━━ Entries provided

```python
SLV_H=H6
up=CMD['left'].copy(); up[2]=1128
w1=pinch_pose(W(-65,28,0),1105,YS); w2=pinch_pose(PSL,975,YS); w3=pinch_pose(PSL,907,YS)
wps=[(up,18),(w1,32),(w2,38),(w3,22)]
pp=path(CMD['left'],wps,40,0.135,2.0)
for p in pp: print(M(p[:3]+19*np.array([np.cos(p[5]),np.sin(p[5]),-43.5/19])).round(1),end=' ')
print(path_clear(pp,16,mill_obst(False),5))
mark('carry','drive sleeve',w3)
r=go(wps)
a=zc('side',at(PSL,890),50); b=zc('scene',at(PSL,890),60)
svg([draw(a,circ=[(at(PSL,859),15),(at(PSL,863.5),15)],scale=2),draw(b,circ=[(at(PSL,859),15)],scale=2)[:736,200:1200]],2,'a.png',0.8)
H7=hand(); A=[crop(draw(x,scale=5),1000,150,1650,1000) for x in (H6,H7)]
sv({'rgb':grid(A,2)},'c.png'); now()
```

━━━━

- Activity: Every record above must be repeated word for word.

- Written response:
```python
SLV_H=H6
up=CMD['left'].copy(); up[2]=1128
w1=pinch_pose(W(-65,28,0),1105,YS); w2=pinch_pose(PSL,975,YS); w3=pinch_pose(PSL,907,YS)
wps=[(up,18),(w1,32),(w2,38),(w3,22)]
pp=path(CMD['left'],wps,40,0.135,2.0)
for p in pp: print(M(p[:3]+19*np.array([np.cos(p[5]),np.sin(p[5]),-43.5/19])).round(1),end=' ')
print(path_clear(pp,16,mill_obst(False),5))
mark('carry','drive sleeve',w3)
r=go(wps)
a=zc('side',at(PSL,890),50); b=zc('scene',at(PSL,890),60)
svg([draw(a,circ=[(at(PSL,859),15),(at(PSL,863.5),15)],scale=2),draw(b,circ=[(at(PSL,859),15)],scale=2)[:736,200:1200]],2,'a.png',0.8)
H7=hand(); A=[crop(draw(x,scale=5),1000,150,1650,1000) for x in (H6,H7)]
sv({'rgb':grid(A,2)},'c.png'); now()
```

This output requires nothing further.